Strange Statement!

A metallic titan peers into a green-grey sky as it offers a pair of mangled bodies in its outstretched right hand to some unseen master above. Ghostly white lane lines push forward toward a distant horizon where an unearthly glow radiates from between two hills in a night full of stars. A swarm of pale pink creatures with coiled tails, webbed feet, and ivory smiles cavort around a block of text promising "Instant Pets" if one simply submerges them in water. A woman reclines on a concrete floor, the contours of her clothing-free body barely covered by a python draped strategically along her left side.

 

These four images were stamped into my brain in the late 1970s and early 1980s, prompting dreams that were equal parts tantalizing and terrifying as my prepubescent body tried to make it through another night of fitful sleep. Acolytes of late-20th century popular culture may recognize that the first image is the cover of the Queen album News of the World, the second is the poster for the Steven Spielberg film Close Encounters of the Third Kind, the third is a Marvel comic book ad for Super Sea Monkeys, and the fourth is the iconic Richard Avedon poster Nastassja Kinski and the Serpent.

 

Although the four images have little in common on a surface level, they shared an ability to provoke a younger version of me to think and act. The first image caused me to question my babysitter's potential for violence based on her choice in music. The second prompted me to pester my father into carting me yet again to the movie theater at Parmatown Mall. The third beckoned me to become the benevolent caregiver to a pod of unsuspecting brine shrimp dropped into a greasy fishbowl on my bedroom dresser. The fourth had me wondering why my mother decided that the main entryway to my suburban childhood home was the best spot to display racy framed artwork.

 

Ultimately, these four images sparked in me an obsession with visuals and text that continues to this day. One reasonably safe and rarely lucrative outlet for this obsession has been collage and mixed media art. My pieces are the covers for nearly forgotten albums by willfully obscure bands that now sell for four figures on the internet.

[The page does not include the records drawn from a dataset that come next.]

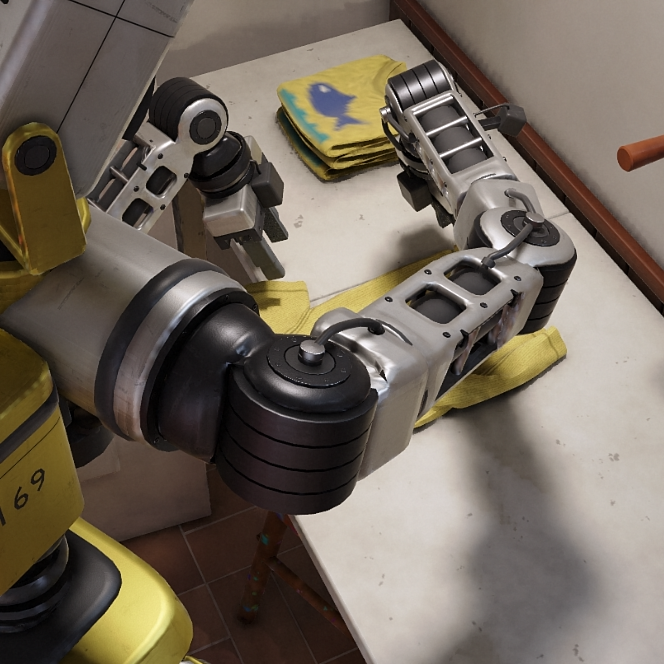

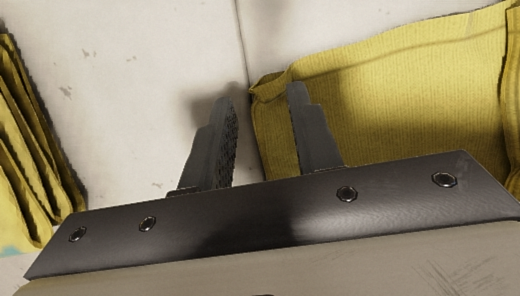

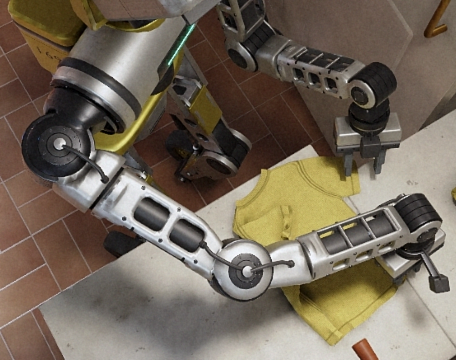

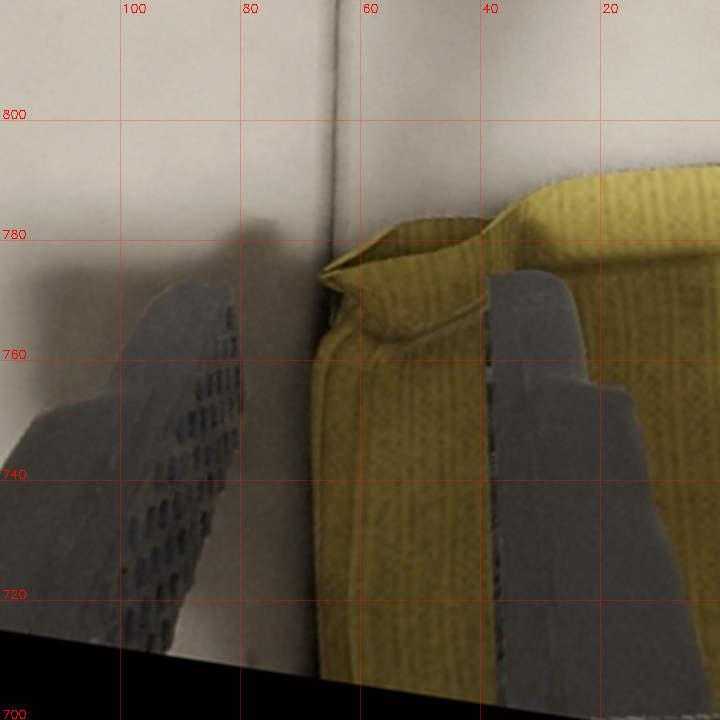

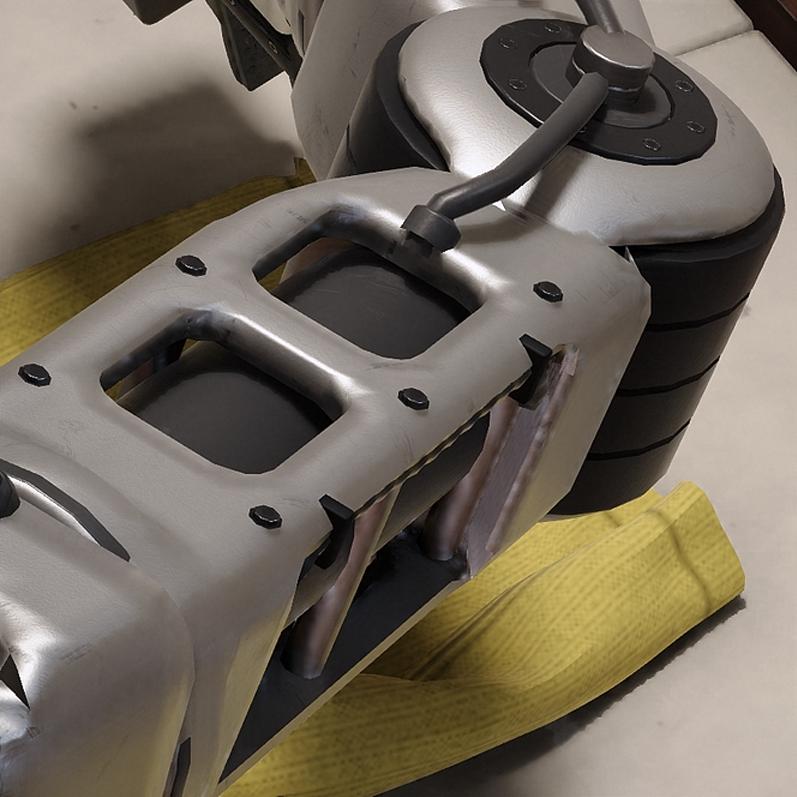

They are the one-sheets that hang near the entrance to that independent movie theater the film nerds like to visit every Saturday at midnight. They are the print ads for products that get shoved onto rusty shelves in the discount stores of a late-stage capitalist society teetering on the edge of collapse. They are portraits of celebrities that never were but one day might be.

Much like those four images from decades ago, my pieces are realistic depictions of uncanny things. They are Uncannily Real. They are Really Uncanny.